This thread has 20 replies. Displaying posts 16 through 21.
Post 16 made on Thursday December 22, 2016 at 07:42
Senior Member
February 2008
Over reacting on the conduit. Nailplate its path or remove the plywood so no lags go there. Little over kill on the plywood anyways. Get your low voltage ring in the wall and you will have a reference picture for everything. You know all that anyways. Electrical problems I would not worry about either. Besides, the way it sounds you will be paid and long gone before he gets there to use it!
Post 17 made on Thursday December 22, 2016 at 09:15
Super Member
May 2003
I would he more concerned with power line borne noise than the raw magnetic field.

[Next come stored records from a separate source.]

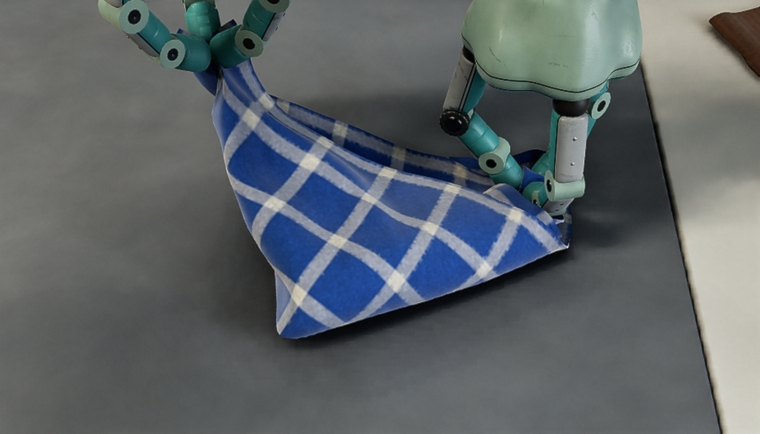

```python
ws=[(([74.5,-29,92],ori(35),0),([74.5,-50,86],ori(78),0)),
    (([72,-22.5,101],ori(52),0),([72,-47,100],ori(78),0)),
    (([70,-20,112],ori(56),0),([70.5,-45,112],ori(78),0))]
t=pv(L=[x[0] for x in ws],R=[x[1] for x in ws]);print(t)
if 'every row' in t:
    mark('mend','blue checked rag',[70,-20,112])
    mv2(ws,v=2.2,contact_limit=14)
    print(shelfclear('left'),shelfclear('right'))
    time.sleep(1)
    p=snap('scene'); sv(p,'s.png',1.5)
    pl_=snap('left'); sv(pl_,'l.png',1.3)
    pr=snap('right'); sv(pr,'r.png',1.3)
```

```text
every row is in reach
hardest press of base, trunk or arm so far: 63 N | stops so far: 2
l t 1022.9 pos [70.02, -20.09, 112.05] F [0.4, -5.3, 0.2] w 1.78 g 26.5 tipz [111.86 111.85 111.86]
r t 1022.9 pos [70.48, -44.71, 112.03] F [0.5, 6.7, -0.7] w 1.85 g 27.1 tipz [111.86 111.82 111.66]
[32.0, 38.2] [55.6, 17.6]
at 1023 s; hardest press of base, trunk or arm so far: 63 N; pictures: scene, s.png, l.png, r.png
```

Unless the magnetic field is strong enough to attract stray tools and fasteners, don't worry about picture distortion on LCD's. You can experiment with this. I have a flashlight that can support its own weight and more. Holding this up to my LCD doesn't effect the image. You can explore AC fields by wrapping a current carrying extension cord around the monitor. Use multiple turns because your extension cord is not likely to carry 400 Amps. This wrap will couple more energy than a simple parallel conductor a few inches behind the TV.If you are worried, wrap the conduit with a piece of grounded copper flashing. This is much easier to find on a construction site than a large sheet of MuMetal. ( I have no idea what the inspector might think about this.)I agree that the big risk is from aggressive lag bolts.

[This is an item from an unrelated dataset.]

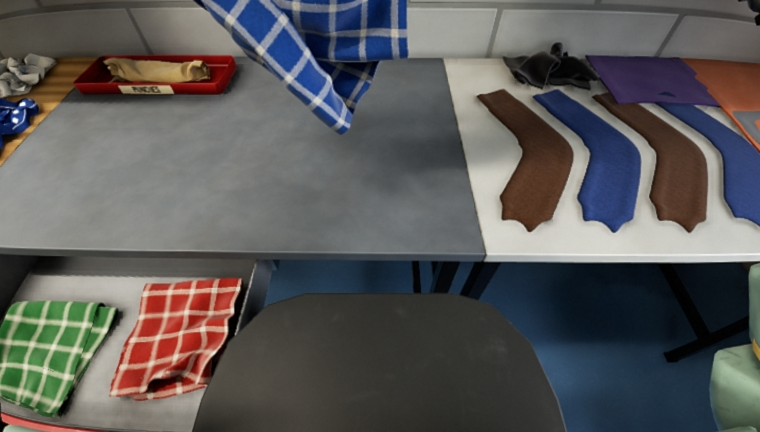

Post 18 made on Thursday December 22, 2016 at 10:57
Loyal Member
May 2002
You can tell who the old-timers are here. They are worried about magnetic fields disturbing the picture. Was true in CRT days with magnetic deflection, not so with flat panels.

The only concern now what days would be magnetic fields disturbing an HDMI cable that's not shielded so well, or some other signal cable that doesn't like the magnetic field nearby.

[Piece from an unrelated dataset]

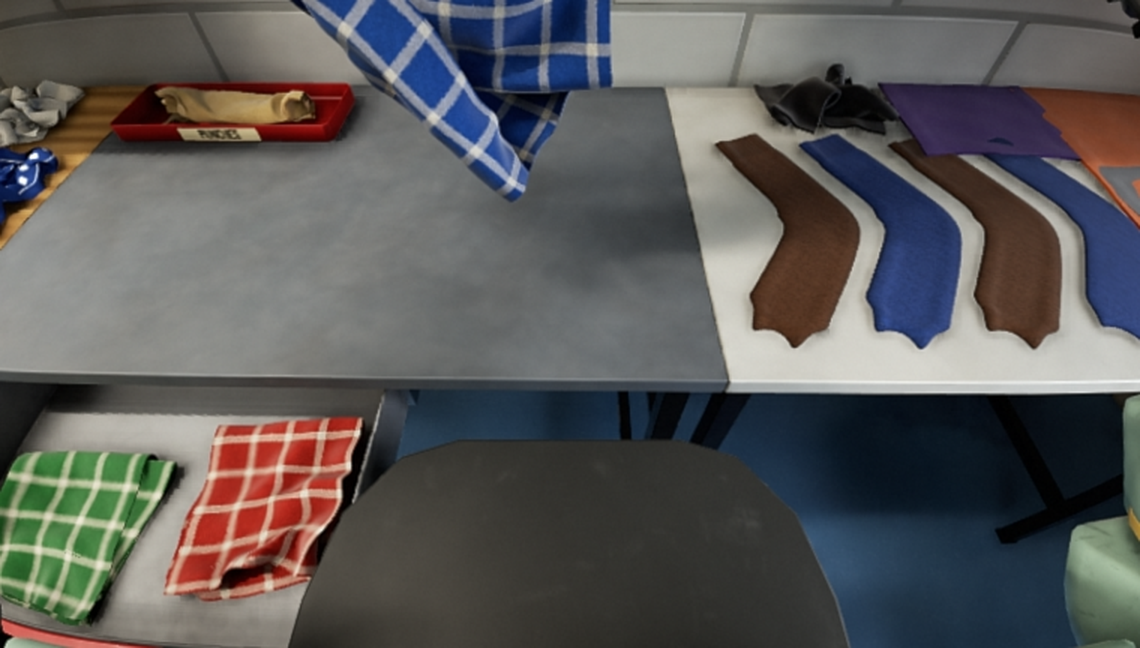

"Men occasionally stumble over the truth, but most of them pick themselves up and hurry off as if nothing ever happened." - Winston Churchill
Post 19 made on Monday December 26, 2016 at 13:49
Long Time Member
December 2012
Would you been having this concern if it was a 60A, 100A or 200A sub panel ?

From the looking at the picture, that is at best a 200A sub panel (judging off the size of the panel and the conduit feeding it).
There is always money in the banana stand...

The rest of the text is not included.